Since President Barack Obama on Saturday signed into law a bill that takes aim at Iran’s Central Bank, the riyal hit a new record low, dropping by around 13 percent against the dollar and reaching 18,000 riyals to the dollar on Monday. On Dec. 29, currency traders were offering 15,900 riyals to the dollar while the official rate, which few but the government pay attention to, is 11,180 riyals to the dollar.

The pressure on the currency has become the latest economic blow to the country’s economy, which is under several rounds of U.S., United Nations and European Union sanctions because of its controversial nuclear program. Critics have argued that President Mahmoud Ahmadinejad’s stewardship of the economy has brought few gains.
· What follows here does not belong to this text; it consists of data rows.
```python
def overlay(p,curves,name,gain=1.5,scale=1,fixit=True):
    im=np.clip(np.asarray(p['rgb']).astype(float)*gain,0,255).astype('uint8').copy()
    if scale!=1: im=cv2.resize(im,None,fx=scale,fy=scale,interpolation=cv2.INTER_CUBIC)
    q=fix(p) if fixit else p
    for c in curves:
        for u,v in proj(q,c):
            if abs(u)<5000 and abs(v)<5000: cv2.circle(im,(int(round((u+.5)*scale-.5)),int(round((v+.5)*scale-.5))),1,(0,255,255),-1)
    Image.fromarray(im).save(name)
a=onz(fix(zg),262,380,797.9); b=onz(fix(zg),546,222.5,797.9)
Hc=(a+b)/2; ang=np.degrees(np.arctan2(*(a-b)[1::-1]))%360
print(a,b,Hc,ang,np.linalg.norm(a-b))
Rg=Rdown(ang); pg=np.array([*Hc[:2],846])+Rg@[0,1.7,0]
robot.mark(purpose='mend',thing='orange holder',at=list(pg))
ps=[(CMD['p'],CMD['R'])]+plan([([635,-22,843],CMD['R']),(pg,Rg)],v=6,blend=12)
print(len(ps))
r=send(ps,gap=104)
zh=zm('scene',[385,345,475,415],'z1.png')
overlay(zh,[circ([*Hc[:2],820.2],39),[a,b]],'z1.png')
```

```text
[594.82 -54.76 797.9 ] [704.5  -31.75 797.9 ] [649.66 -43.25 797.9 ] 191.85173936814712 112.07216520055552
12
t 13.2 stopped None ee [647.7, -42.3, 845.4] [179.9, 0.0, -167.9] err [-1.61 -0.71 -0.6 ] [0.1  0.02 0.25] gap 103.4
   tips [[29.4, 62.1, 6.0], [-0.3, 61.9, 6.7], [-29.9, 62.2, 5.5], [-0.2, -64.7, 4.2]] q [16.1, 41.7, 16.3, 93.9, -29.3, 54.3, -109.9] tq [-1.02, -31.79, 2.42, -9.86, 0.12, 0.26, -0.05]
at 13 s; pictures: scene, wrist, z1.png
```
The decline in the currency’s value “is not related to the sanctions,” Foreign Ministry spokesman Ramin Mehmanparast, arguing that the sanctions had yet to take effect. “For the time being, it has nothing to do with foreign policy.”

The semiofficial Mehr news agency reported Monday that the Central Bank was planning on holding a meeting of experts to discuss the volatility in the currency markets. The meeting was slated for Wednesday. On Tuesday, the riyal had regained some strength and was trading at about 17,000 riyals to the dollar.

The latest sanctions signed by Obama include an amendment barring foreign financial institutions that do business with Iran’s Central Bank from opening or maintaining correspondent operations in the United States. The Obama administration, however, is looking to soften the impact of the measure, fearing they could lead to a spike in global crude oil prices or pressure key allies that import Iranian oil.

The measures add new pressure to a hardline government that has already come under tremendous pressure from the U.S. and its allies over a nuclear program the West maintains is aimed at developing weapons. Iran says its program is purely peaceful.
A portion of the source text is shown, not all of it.